Below we show a example generated samples for seed compounds from within-dataset GEOM-Drugs (top), cross-dataset generalization to PubChem (middle), and cross-dataset generalization to recent cancer drugs (bottom).
- NEBULA generates large molecular libraries around a seed ligand molecule nearly an order of magnitude faster than existing methods without sacrificing sample quality.
- NEBULA generalizes very well to unseen drug-like molecules
We assume the user has anaconda (or, preferably mamba) installed and has access to GPU.
Clone the repo, cd into it and do
mamba env create -f env.yaml
conda activate nebula
pip install -e .
To pre-process a dataset, run:
cd nebula/dataset; python create_data.py
This script expects .sdf
files with confromers of molecules and it outputs the pre-processed data in .pth
files.
Please refer to MiDi or VoxMol for downloading the GEOM-Drugs dataset and train/validation/test splits.
We cannot release the pre-trained model weights at this time due to legal reasons.
To train NEBULA, first train the compression model used to obtain the latent embeddings. Then train the latent denoising model in the learned latent space.
To train the compression model on GEOM-Drugs, run inside nebula/
directory:
cd nebula
python train_vqvae.py \
--model_config models/configs/vqvae_config.yml \
--exp_name vqvae/
To train the latent model on GEOM-Drugs, run inside nebula/
directory:
cd nebula
python train_latent.py \
--model_config models/configs/latent_config.yml \
--pretrained_path output/vqvae/checkpoint.pth.tar \
--exp_name latent/
These scripts will train a the models on the train set and evaluate the reconstruction performance on the validation set at each epoch.
Use the flag --wandb 1
if you want to log results on wandb.
--debug 1
can be used to debug training on a subset of the dataset
See options.py
to see all argument options and default values.

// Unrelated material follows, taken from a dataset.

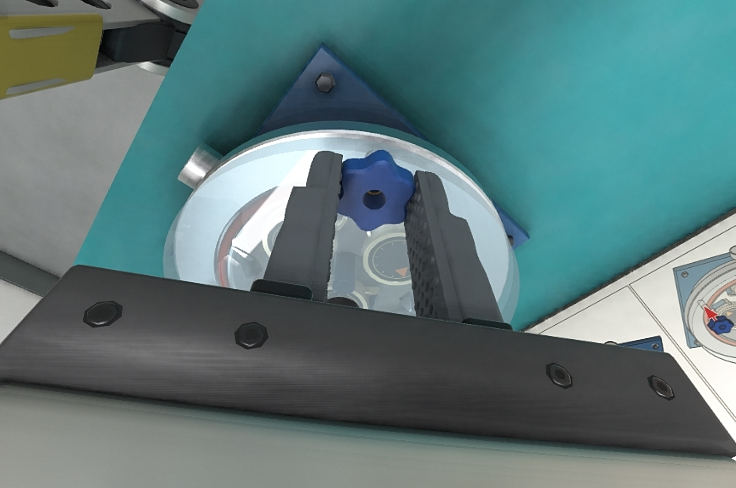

The GEOM-drugs models were both trained with batch size 32 (on 4 GPUs) for 150 epochs or until the meain intersection over union between the ground truth and reconstructed voxels reaches 0.90.
Once the compression and latent models have been trained, generate new samples around a seed of interest using this command:
cd nebula
python sample_from_seed_file.py \
--exp_name sample/ \
--delta 0.25 \
--n_chains 2 \
--total_molecules 2 \
--visualize_smiles 1 \
--visualize_voxels 1
Alternatively, generation can be performed on a new input sequence of 1D SMILES of interest (the 3D conformer with xyz coordinates will be computationally generated for it):
cd nebula
python sample_from_seed_smiles.py \
--exp_name sample/ \
--delta 0.25 \
--n_chains 10 \
--total_molecules 10 \
--visualize_smiles 1 \
--visualize_voxels 1 \
--input_smiles "N#Cc1ccc(N=C(O)C(F)(F)Cl)cn1"
It saves the generated molecules as xyz files and it post-processes them to obtain generated SMILES.
--total_molecules
- total molecules to be generated around a seed after all steps: default: 2
--n_chains
- number of molecules generated in parallel at once for each sampling step (depends on GPU capacity), default: 1
--delta
- step size (smaller size will stay closer to the seed and will require more steps to generate new molecules), default: 0.25
--repeats
- number of times to repeat an experiment to reach the total number of desired molecules (total_molecules
), default: 1
--seed_dir
- directory with sdf of a seed of interest to generate a library around, default: dataset/data/seed_data/
--visualize_voxels 1
- optionally visualize generated voxels (very slow, disabled by default)
--visualize_smiles 1
- optionally visualize generated voxels (disabled by default)
steps_wjs_total
- list of how many sampling steps to take (e.g., [5, 10] steps means that molecules will be generated after 5 and after 10 steps), it needs to be set in sample_from_seed_from_file.py
or sample_from_seed_smiles.py
scripts.
This project is under the Apache license, version 2.0. See LICENSE for details.